In this post, Ralf Schäfer and Oliver Frör report on their recent paper “Saving freshwater from salts: Ion-specific standards are needed to protect biodiversity”.
Too much salt is not only harmful for humans, but may also adversely affect freshwater organisms. Anthropogenic salinisation of freshwater ecosystems has multiple drivers including agriculture, road de-icers and resource extraction (e.g. coal, gas). Climate change and increasing water demand will most likely exacerbate the problem. In the paper we argue that freshwater salinization is a global and growing environmental issue with multiple adverse effects on ecosystems and the services they provide, and that currently lacks adequate management and regulation.

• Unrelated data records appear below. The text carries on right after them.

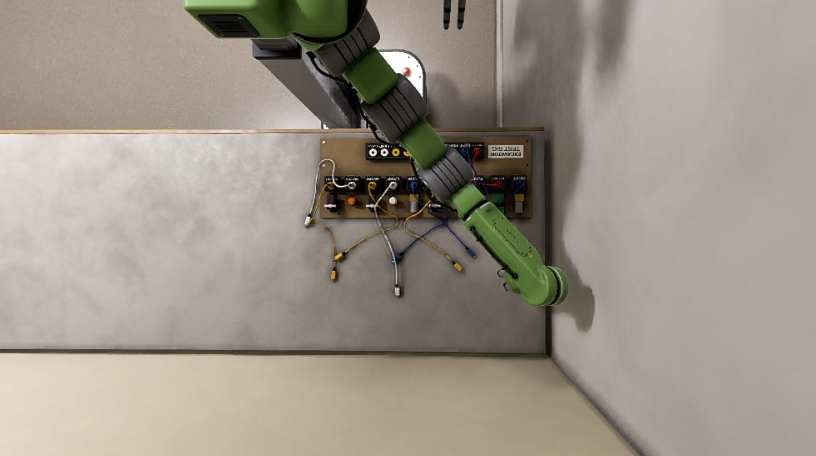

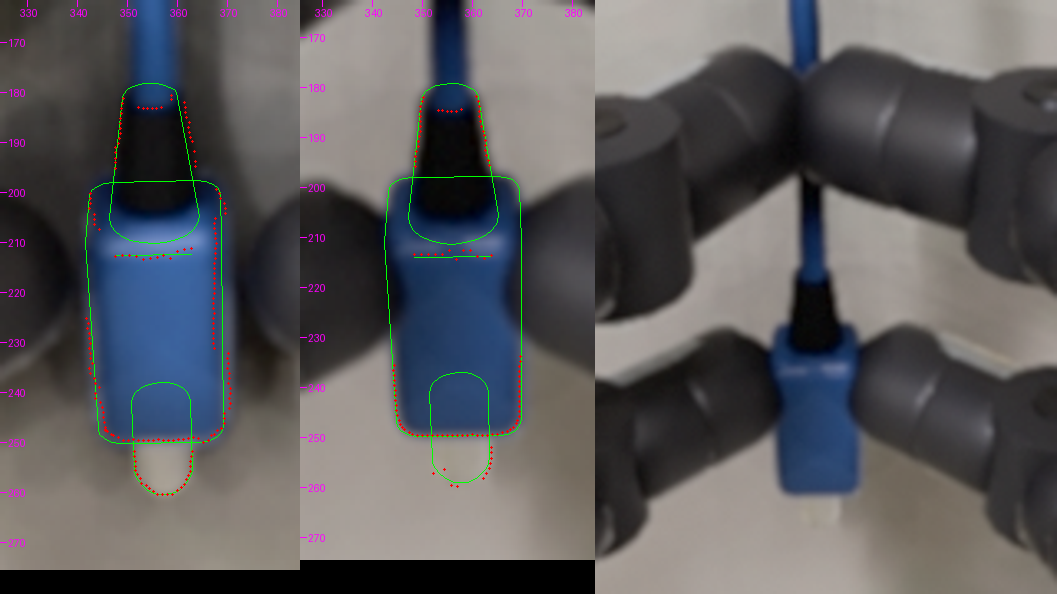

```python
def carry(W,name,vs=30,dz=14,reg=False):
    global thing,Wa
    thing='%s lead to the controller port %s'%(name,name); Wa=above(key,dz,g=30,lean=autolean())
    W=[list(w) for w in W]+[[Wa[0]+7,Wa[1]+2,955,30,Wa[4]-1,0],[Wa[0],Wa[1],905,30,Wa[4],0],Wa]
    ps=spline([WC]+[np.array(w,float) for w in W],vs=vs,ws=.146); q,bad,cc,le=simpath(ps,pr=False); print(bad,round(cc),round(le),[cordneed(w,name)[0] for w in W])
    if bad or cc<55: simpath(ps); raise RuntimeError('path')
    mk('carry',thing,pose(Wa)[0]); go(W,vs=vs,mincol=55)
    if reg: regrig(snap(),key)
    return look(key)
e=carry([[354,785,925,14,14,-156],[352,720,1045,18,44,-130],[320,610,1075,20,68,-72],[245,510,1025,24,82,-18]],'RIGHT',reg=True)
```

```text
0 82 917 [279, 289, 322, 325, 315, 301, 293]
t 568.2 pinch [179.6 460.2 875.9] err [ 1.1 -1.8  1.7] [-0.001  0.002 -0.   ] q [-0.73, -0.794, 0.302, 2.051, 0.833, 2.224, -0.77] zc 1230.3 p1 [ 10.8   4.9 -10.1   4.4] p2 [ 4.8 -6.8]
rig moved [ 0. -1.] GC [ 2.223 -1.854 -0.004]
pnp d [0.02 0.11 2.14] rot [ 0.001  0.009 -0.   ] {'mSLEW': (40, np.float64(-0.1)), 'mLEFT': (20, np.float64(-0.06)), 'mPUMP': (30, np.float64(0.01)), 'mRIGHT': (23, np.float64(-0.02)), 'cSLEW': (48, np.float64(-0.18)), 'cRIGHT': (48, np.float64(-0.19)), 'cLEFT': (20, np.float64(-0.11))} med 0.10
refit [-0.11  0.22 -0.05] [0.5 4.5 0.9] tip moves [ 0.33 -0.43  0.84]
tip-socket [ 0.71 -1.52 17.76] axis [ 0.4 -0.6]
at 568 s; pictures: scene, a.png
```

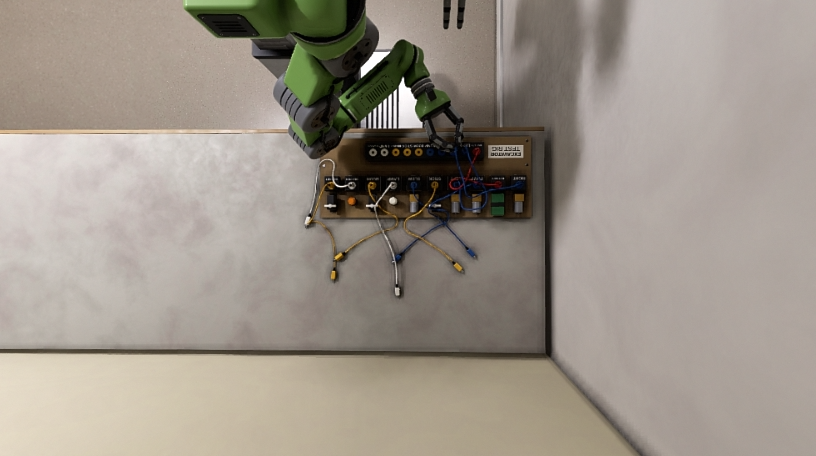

Only few countries such as the US and Australia have introduced water quality standards with respect to salinity. However, these focus on total salt concentrations and are insufficient to protect freshwater life, because the effects on freshwater organisms from waters with the same total salt concentrations but different ionic composition can markedly differ.
We provide a four step procedure how to derive standards for salinity, which may also be relevant to other emerging pollutants. Moreover, we outline several measures how to mitigate salinisation, which include higher efficiency in water use, reduction of point-source discharge and technical solutions such as water desalinisation. Finally, we outline how a transdisciplinary approach involving all stakeholders and taking better account of economic costs and benefits of different management options would improve salinity management, which may also inspire other environmental management problems.
The paper was authored by Cañedo-Argüelles M., Hawkins C.P., Kefford B.J., Schäfer R.B., Dyack B.J., Brucet S., Buchwalter, D. B., Dunlop, J.E., Frör, O. et al. and published in Science.